Comento com os dois diretores que, ao ver Inabitável em outubro de 2020, no Olhar de Cinema, conversei com André Santa Rosa, crítico do Diario de Pernambuco, e juntos concordamos que havíamos sentido uma atmosfera à Arquivo X - seriado criado por Chris Carter na década de 1990, com David Duchovny e Gillian Anderson como os agentes do FBI Fox Mulder e Dana Scully, a investigar casos em que abundavam o fantástico, o sobrenatural e o inexplicável. “Através de uma realidade concreta, que dá conta do estado do nosso país, construímos a narrativa no gênero fantástico. É como uma mensagem colocada numa garrafa, enviada para que o mundo consiga entender um pouco o que é viver no Brasil nesses tempos tão difíceis”, pontua Enock.

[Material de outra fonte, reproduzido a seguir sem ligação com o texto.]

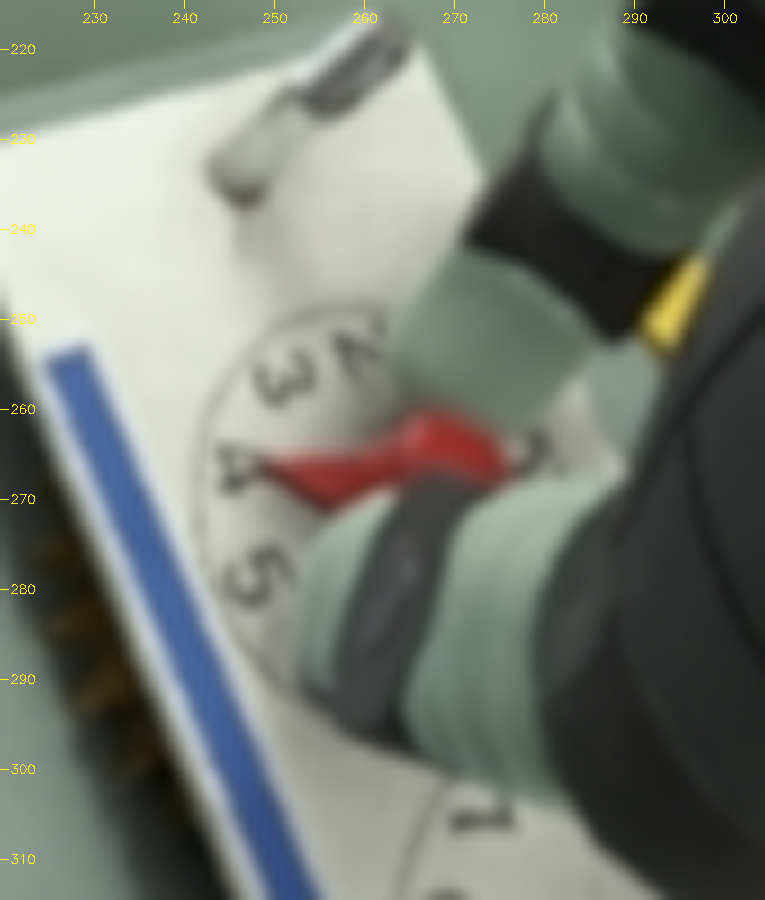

De Salvador, onde mora, Luciana Souza fala à Continente sobre os elementos que aproximam o curta das realidades locais e do resto do planeta. “Sabemos que essa realidade de violência, de medo, é algo que nos traz ao Recife e também aqui à Bahia. Como sociedade, fomos caminhando de forma abafar as diferenças, a diversidade, a própria nudez do ser humano e assim mascarando com outras fantasias, como se o mundo tivesse que ser assim - homem e mulher, pai e mãe. Isso gera uma desumanidade e conflitos e se mistura com as diferenças de classe e com a luta pela manutenção de privilégios. Acho que esse momento de pandemia vem acirrar tudo isso e mostrar que, cada vez mais, são questões e temas que estão entrelaçados. Inabitável vem do Recife, e tem a ver com Salvador, mas vai adentrando em problemas que estão no mundo. Essa luta nos Estados Unidos, onde a negritude toma um posicionamento e está se impondo, reverbera aqui também”, pondera a atriz.

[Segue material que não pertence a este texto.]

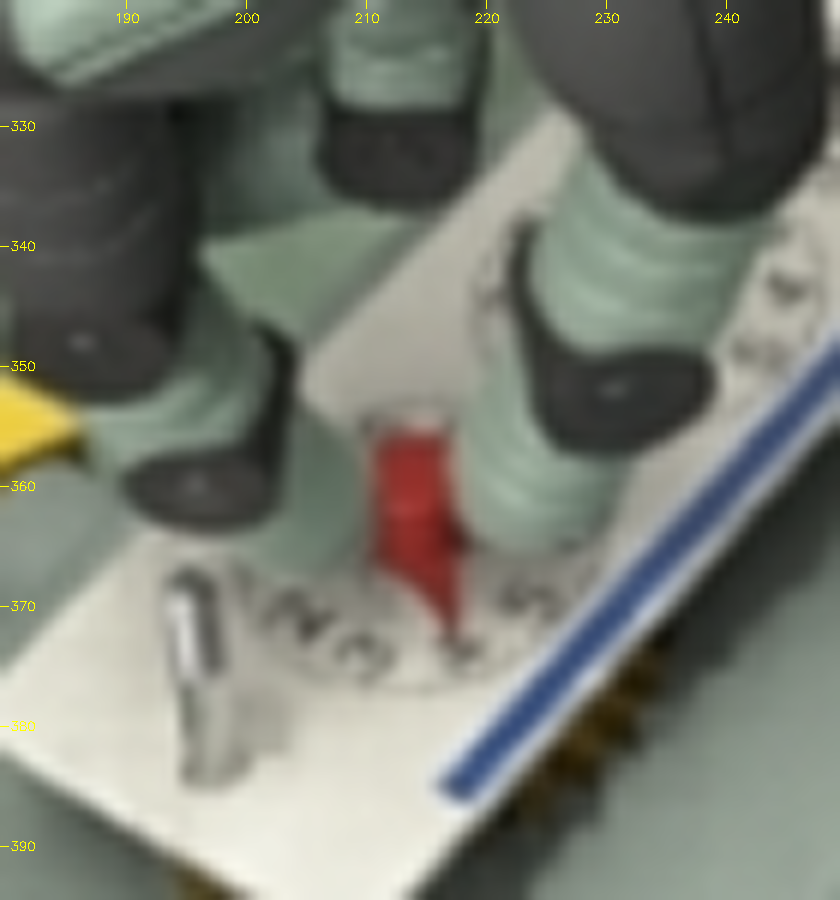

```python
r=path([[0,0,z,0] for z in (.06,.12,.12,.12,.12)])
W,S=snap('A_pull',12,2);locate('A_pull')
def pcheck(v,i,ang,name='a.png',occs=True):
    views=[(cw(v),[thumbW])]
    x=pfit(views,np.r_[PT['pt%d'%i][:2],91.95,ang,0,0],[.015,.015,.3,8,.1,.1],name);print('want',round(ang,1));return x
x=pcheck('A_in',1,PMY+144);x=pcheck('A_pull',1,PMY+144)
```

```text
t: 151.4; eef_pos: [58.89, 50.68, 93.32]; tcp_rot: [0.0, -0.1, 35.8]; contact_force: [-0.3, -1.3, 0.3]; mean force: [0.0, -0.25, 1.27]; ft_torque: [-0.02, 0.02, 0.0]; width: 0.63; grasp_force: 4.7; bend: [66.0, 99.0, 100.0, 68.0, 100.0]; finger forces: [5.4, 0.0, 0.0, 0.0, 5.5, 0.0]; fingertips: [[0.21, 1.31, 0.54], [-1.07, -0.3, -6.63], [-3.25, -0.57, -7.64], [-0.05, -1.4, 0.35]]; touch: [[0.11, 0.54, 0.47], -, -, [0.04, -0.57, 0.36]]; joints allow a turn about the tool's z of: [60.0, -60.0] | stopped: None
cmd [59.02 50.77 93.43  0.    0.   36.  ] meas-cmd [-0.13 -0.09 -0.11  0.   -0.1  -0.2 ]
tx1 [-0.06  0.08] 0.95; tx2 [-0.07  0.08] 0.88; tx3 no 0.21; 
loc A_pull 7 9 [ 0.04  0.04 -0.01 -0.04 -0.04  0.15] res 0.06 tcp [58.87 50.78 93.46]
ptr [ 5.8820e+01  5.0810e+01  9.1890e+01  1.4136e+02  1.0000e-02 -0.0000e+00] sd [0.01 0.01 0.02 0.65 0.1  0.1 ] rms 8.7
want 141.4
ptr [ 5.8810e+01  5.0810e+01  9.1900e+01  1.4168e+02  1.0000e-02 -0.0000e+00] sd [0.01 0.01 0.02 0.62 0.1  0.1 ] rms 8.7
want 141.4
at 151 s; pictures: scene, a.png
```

Ela conta que já admirava o cinema produzido no Recife, em Pernambuco, e que a experiência com Bacurau, de Kleber Mendonça Filho e Juliano Dornelles, sinalizou algo: “Me disse para entrar mais nesse lugar, para me relacionar mais com as pessoas aí. O processo de Inabitável foi muito bom, pois pude fazer uma imersão total, estar ali junto dos aderecistas, da maquinaria. Todo dado é importante para meu trabalho como atriz. Sou muito grata porque esse filme me deu uma imersão maior e agora tem tido uma repercussão enorme, a partir dessa temática gritante e necessária que o conduz”.

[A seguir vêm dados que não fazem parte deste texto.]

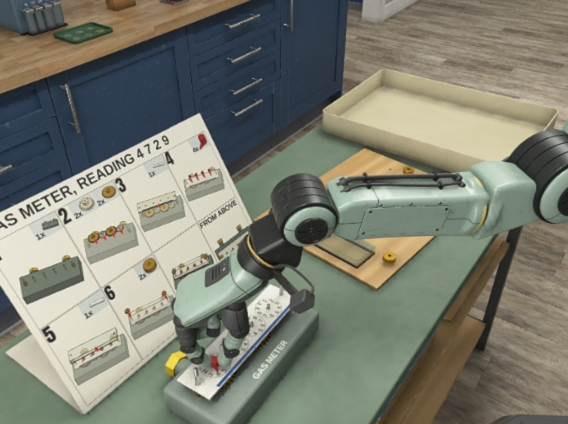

No final, quando Marilene, seu personagem, olha para o horizonte, em um plano que me remete a Contatos imediatos do terceiro grau (1982), de Steven Spielberg, Inabitável reforça a magia que o cinema há de sempre nos trazer. “Uma possiblidade de existir um lugar onde se possa viver sem essas limitações, sem medo, onde as diferenças possam se respeitadas, onde se possa ter uma vida digna de fato”, aponta Luciana Souza. “Onde Marielle Franco, Mateusa, Dandara, Beto, assassinado no Carreffour de Porto Alegre, não precisem morrer, onde a população negra não seja exterminada dentro de uma política de Estado”, corrobora Matheus Farias.
Em Sundance, nos festivais brasileiros e em todas as outras mostras em que for escalado, este filme nos lembrará, sempre, que “a verdade está lá fora”, como diziam Mulder e Scully em Arquivo X, e que a arte é sempre esperança.
LUCIANA VERAS é repórter especial da revista Continente e crítica de cinema.